Resetting Normal: definire la nuova era del lavoro. La ricerca globale di The Adecco Group
La pandemia di Covid-19 e il conseguente lockdown hanno sottoposto il mondo del lavoro a cambiamenti radicali avvenuti rapidamente. Dal distanziamento sociale allo smart working, sono state molte le misure adottate durante la situazione d’emergenza per riuscire a gestire la diffusione del virus. Ma cosa ha in serbo il futuro del lavoro e quali altre trasformazioni ci attendono?
È con l’obiettivo di rispondere a questa domanda che The Adecco Group ha realizzato lo studio “Resetting Normal: Defining the New Era of Work”. L’indagine, infatti, mira a determinare i mutamenti nelle aspettative e negli atteggiamenti dei manager e dei lavoratori, fornendo maggiore comprensione su come i comportamenti siano cambiati in questo breve periodo di tempo ripensando a modalità, luoghi, relazioni lavorative e competenze future.
La ricerca globale
La ricerca, svoltasi su scala globale nel maggio del 2020, ha raccolto i pareri di 8.000 lavoratori divisi tra impiegati, quadri e dirigenti, con età compresa tra i 18 e i 60 anni. In modo da poter offrire un quadro chiaro della nuova era del lavoro. L’indagine è stata condotta in otto paesi: Australia, Francia, Germania, Italia, Giappone, Spagna, Regno Unito e Stati Uniti, ottenendo risultati concordanti.
Il modello “ibrido” rappresenta un ideale universale: l’idea di poter trascorrere metà del tempo in ufficio e metà lavorando a distanza, ha ottenuto riscontri positivi indifferentemente dalla generazione di appartenenza e dall’essere o meno genitori. Gli stessi dirigenti d’azienda concordano, con il 77% sicuro del beneficio che gioverebbe all’azienda nel garantire maggiore flessibilità e Il 74% pronto a rivedere la durata della settimana lavorativa.

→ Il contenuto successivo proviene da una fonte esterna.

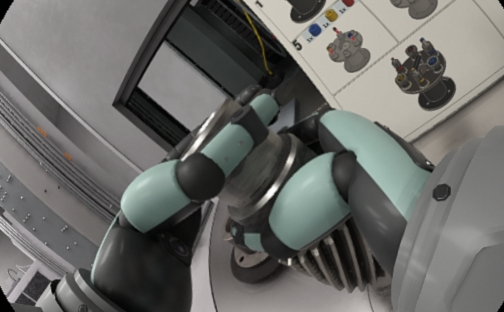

Focus sul mondo del lavoro italiano
In Italia i dati sono in linea con quanto emerso a livello globale. L’80% dei lavoratori ricerca maggiore flessibilità nelle modalità e nel luogo di lavoro e il 76% considera il mix tra lavoro in ufficio e lavoro da remoto la migliore soluzione per il futuro dopo il Coronavirus.

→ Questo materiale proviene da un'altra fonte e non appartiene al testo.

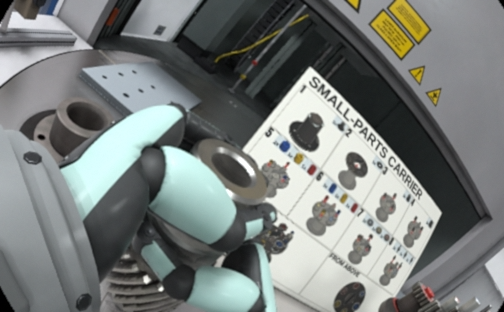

Per il 71% degli intervistati è tempo di riformulare la settimana lavorativa. Essi ritengono sia il momento adatto per ripensare l’orario di lavoro di 40 ore settimanali per cinque giorni lavorativi. Gli stessi contratti dovrebbero essere formulati sulla base del raggiungimento degli obiettivi aziendali, piuttosto che sulla quantità di ore lavorative.
L’emergenza ha richiesto il reskilling e/o l’upskilling dei lavoratori: il 70% ritiene di aver migliorato le proprie skill digitali durante il periodo di isolamento e il 72% cerca di incrementarle ulteriormente. La pandemia ha anche messo in luce la necessità di nuove competenze di leadership. Infatti, il 74% degli intervistati desidera che i propri manager abbiano uno stile di guida incentrato su empatia e supporto ai dipendenti.
Ulteriori competenze che stanno acquisendo sempre maggiore importanza sono: l’utilizzo delle piattaforme informatiche aziendali, richiesto dal 72% dei lavoratori, la gestione del personale a distanza (66%) e le soft skill (65%).
In ultimo, secondo il feedback dell’85% degli intervistati, i datori di lavoro hanno superato le aspettative nell’adattarsi al Coronavirus e soddisfatto i propri impiegati. Nonostante il futuro del lavoro in Italia sia una responsabilità collettiva, le opinioni sull’argomento sono discordanti: il 75% ritiene sia una responsabilità del proprio datore di lavoro e il 77% crede sia una responsabilità del governo.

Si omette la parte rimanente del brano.